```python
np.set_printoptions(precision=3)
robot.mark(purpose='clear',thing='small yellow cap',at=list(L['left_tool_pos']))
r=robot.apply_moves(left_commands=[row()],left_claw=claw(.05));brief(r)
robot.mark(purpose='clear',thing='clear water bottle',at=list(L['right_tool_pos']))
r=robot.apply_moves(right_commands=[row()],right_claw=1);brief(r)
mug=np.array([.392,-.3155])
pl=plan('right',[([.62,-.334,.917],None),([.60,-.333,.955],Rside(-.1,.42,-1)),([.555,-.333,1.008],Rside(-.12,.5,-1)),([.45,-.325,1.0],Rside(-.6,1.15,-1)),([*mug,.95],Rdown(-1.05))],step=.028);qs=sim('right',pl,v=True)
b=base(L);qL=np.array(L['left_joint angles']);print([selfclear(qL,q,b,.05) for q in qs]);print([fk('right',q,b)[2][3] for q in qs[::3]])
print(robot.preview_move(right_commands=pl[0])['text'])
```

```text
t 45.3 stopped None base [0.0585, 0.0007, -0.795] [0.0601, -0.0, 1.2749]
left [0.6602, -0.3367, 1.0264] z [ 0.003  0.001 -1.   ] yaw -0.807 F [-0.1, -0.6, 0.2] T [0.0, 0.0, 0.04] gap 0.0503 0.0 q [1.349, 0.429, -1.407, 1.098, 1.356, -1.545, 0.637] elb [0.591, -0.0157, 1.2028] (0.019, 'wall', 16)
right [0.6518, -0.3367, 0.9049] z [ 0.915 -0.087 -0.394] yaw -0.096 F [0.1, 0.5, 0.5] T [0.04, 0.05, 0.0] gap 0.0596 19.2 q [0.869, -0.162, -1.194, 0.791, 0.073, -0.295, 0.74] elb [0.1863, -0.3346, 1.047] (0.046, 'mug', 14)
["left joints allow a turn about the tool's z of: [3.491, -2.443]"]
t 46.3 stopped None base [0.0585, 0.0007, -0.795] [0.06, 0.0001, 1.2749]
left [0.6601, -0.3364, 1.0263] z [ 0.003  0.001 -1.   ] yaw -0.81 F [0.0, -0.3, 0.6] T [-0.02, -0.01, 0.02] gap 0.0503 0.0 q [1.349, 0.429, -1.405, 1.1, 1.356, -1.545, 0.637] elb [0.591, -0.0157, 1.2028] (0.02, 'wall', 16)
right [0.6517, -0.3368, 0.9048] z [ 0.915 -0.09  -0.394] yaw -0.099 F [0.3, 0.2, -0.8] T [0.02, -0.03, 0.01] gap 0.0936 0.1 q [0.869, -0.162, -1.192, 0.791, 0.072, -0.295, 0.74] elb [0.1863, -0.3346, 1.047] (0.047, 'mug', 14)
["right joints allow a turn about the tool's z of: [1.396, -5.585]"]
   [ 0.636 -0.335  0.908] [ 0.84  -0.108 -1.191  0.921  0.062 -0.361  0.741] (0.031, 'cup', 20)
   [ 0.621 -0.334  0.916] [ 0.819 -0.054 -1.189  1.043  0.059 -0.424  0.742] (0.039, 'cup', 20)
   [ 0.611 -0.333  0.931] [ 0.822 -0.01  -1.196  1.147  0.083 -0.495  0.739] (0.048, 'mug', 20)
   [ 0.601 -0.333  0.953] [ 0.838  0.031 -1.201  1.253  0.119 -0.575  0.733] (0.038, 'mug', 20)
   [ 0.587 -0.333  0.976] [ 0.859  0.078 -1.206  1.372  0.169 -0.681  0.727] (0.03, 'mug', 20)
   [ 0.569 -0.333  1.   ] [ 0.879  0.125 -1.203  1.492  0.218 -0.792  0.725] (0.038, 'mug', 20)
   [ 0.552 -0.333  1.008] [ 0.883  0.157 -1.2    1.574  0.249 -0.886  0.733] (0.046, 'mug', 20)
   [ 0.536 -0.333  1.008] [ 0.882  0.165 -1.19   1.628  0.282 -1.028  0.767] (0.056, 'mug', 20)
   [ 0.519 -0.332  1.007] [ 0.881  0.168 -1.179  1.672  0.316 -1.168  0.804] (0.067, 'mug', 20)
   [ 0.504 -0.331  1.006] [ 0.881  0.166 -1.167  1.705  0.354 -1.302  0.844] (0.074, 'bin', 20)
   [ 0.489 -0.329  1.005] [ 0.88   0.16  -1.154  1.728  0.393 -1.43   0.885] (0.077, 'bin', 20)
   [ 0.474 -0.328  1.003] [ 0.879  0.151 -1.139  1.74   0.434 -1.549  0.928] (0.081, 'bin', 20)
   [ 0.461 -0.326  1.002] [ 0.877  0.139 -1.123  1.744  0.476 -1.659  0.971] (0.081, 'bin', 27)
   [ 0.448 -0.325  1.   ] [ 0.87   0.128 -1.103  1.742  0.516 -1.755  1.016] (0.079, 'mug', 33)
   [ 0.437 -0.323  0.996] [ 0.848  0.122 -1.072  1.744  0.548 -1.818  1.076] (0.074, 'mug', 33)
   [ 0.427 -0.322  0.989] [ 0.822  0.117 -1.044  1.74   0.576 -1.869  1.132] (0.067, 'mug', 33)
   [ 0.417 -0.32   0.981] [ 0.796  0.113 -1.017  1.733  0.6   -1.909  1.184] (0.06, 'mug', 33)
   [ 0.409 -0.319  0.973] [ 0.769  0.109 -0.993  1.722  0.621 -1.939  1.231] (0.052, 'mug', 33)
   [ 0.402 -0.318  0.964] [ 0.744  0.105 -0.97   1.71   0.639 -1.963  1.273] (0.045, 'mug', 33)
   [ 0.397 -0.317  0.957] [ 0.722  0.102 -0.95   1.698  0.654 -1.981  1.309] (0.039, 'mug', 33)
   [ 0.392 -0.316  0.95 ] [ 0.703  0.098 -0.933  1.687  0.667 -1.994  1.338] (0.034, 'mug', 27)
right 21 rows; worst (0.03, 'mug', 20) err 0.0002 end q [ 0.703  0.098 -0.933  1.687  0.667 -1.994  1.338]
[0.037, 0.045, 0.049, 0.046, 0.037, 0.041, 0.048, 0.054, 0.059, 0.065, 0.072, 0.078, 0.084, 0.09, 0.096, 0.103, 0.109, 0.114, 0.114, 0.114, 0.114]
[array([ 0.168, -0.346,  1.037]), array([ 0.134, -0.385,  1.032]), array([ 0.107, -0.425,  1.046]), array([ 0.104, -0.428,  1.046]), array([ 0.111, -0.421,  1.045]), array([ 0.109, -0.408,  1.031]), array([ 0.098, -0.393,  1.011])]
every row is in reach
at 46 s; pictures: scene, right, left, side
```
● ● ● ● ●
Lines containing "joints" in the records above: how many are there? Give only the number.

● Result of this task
2